If that was the case, why hasn't it been done yet?
I see three problems there:
In summary: you end up with LLMs trained at human speed instead of machine speed because of the need for a human to review and feed back the product of the LLM's training (adversarial training doesn't work here because you don't have an NN that can recognize what a domain expert thinks is properly summarized data, to train the generator with), you don't really know how much more training is needed to push it beyond it's current level of "importance" encoding (and prospects aren't good since the speed of improvement of quality of LLM output vs amount of training input has fallen steeply over time which means that it's not a linear ratio of input quantity to output quality and instead the ratio is something that very quickly grows and we're already at the steep part of the curve, needing tons more input data to yield small improvements) and last, you would need to train an LLM for each expert domain you want to support because expertise level awareness of importance of certain elements in one domain does not work in other domains, and even in LLMs for the domain which seems to be the one into which most investment in domain specific LLMs - Software Development - their capabilities are stuck at the level of a quite junior Junior Developer.
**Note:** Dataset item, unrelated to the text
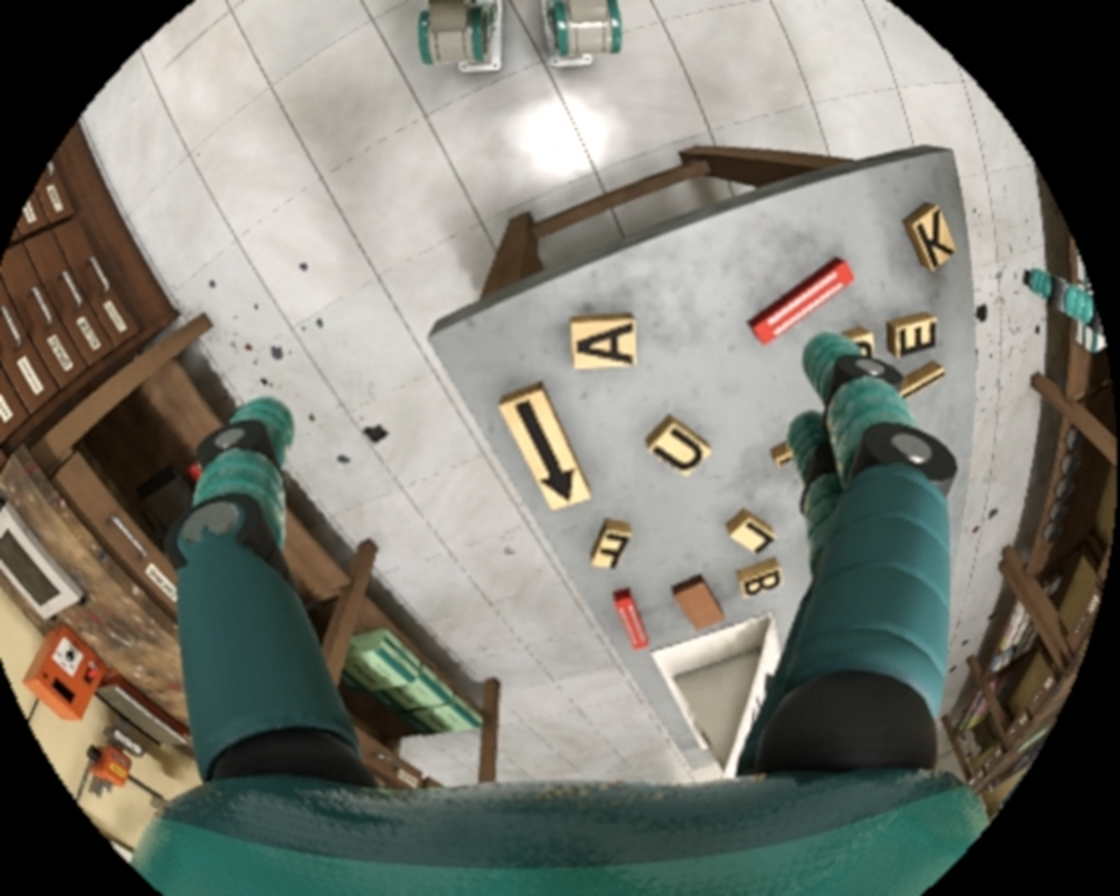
It's my understanding that this is one of the ways the DeepSeek really shines - instead of having a general one-size-fits-all model and trying to make LLMs into GenAI, they use a multitude of smaller models that can be hotswapped for different tasks in different contexts. The kind of summary you want for a news article is vastly different from the kind of summary you want for an academic paper, and being able to recognize when to use different models for different use cases is very powerful.